>>11262813I don't know if it's just IQ. As was said already, Japanese have pretty high average IQs. What drove the west forward in leaps and bounds were a few outlier geniuses who were given relatively free rein, relative to other countries, despite all struggle.
https://www.youtube.com/watch?v=fD72QxVIdeABut the way China is being run, I don't think they will ever overtake the west. Intelligent people don't like being constrained. And scientific advancements, breaking new ground, questioning the status quo - that's not something that flourishes in a country where you can't even compare the president to Pooh without being arrested.
Science needs freedom and it needs taking chances on a few high IQ people that can make the next breakthrough. We have a lot of IT grunts nowadays, a lot of code monkeys. I have worked at several large US software companies. They all pride themselves with hiring the very best, but I was somewhat disappointed: yes, there are some super smart ones, which lead the flagship products, but the projects are so huge that most of the people companies hire, and most of the paper being published, are just glorified grunt work.

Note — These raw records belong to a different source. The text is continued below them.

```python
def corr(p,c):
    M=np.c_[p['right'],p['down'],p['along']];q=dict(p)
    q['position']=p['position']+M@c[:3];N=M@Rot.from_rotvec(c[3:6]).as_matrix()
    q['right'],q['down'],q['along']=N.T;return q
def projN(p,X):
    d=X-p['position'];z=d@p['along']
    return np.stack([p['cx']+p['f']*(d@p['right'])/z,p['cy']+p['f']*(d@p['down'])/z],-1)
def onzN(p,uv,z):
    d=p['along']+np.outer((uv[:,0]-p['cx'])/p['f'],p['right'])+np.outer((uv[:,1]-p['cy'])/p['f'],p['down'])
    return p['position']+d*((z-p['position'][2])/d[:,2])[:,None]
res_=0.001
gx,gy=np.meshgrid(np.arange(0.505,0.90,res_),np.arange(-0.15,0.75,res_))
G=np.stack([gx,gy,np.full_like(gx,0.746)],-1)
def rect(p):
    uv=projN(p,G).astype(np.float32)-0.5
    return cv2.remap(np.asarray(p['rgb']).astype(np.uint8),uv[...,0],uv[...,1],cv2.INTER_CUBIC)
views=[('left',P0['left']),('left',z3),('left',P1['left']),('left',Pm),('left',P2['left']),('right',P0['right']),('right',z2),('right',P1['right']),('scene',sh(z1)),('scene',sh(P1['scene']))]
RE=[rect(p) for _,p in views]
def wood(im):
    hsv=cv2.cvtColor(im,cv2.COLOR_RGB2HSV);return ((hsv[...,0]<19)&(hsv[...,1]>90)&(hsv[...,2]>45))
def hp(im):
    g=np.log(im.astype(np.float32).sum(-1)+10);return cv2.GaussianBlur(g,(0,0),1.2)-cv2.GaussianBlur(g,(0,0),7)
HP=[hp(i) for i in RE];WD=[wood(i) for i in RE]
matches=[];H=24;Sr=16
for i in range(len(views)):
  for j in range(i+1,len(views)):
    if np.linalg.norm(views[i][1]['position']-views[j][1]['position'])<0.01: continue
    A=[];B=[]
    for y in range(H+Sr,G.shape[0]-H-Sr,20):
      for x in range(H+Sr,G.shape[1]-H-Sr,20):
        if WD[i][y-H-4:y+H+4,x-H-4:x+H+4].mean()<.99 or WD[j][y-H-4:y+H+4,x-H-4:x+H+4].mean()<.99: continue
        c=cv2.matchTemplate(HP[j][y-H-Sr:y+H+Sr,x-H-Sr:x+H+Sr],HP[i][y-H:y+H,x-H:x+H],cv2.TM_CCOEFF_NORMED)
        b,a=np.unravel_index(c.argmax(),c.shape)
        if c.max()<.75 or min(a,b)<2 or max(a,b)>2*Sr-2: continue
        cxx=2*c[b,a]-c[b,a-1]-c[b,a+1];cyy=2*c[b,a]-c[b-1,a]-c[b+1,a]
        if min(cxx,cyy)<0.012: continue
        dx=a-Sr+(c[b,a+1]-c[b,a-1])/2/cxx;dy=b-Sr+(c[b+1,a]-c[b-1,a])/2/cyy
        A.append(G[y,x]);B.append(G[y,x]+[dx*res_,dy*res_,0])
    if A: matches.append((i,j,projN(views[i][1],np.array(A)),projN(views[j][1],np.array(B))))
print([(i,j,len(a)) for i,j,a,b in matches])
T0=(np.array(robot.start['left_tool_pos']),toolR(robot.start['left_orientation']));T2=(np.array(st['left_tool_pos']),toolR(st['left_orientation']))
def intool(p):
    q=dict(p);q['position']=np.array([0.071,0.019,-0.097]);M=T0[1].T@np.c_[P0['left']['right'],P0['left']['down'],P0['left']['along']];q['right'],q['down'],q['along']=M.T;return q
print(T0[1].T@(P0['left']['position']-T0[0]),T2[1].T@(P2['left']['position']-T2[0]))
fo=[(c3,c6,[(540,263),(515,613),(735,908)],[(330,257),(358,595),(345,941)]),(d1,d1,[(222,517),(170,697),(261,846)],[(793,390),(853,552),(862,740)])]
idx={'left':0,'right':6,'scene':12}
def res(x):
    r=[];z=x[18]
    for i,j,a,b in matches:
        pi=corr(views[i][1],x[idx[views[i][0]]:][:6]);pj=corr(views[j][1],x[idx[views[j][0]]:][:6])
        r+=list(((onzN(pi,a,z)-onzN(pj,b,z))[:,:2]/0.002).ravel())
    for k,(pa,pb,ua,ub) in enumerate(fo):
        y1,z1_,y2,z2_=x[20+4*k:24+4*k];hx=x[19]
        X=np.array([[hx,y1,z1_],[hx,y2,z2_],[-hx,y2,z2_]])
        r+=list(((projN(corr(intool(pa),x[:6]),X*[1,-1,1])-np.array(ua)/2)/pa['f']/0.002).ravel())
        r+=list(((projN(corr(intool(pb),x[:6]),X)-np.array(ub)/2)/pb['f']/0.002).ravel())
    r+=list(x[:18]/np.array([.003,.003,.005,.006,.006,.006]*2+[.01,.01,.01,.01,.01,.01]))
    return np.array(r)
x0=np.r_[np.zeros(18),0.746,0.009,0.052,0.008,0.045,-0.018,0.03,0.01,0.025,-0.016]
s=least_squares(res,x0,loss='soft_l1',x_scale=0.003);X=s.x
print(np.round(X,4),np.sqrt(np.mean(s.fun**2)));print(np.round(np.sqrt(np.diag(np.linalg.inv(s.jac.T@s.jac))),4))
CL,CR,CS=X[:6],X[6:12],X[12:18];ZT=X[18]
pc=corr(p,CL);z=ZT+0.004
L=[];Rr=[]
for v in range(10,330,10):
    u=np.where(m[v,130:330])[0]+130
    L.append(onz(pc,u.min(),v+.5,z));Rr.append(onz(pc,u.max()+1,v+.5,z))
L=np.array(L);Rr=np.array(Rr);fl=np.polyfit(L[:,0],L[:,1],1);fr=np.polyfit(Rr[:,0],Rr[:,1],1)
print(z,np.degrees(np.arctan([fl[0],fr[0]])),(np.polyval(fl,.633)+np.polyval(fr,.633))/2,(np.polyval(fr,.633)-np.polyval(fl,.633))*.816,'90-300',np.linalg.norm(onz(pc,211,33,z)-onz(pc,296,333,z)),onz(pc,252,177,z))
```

Well paid grunt work, but nothing really novel. Sometimes I felt we were just duct taping things together and overcame obstacles with more people, more hardware, more resources, not smarter ideas. I didn't really feel like I was learning anything new. It also didn't feel like it really was the goal. We just did more of what was safe. There was little innovation.
Now I am back in academia because I was hoping it would be more fulfilling. I am depressed because all we are doing is throwing ever more datasets into the same machine learning models. I would really like to be part of the next big technology but I'm not sure anymore where that is going to be.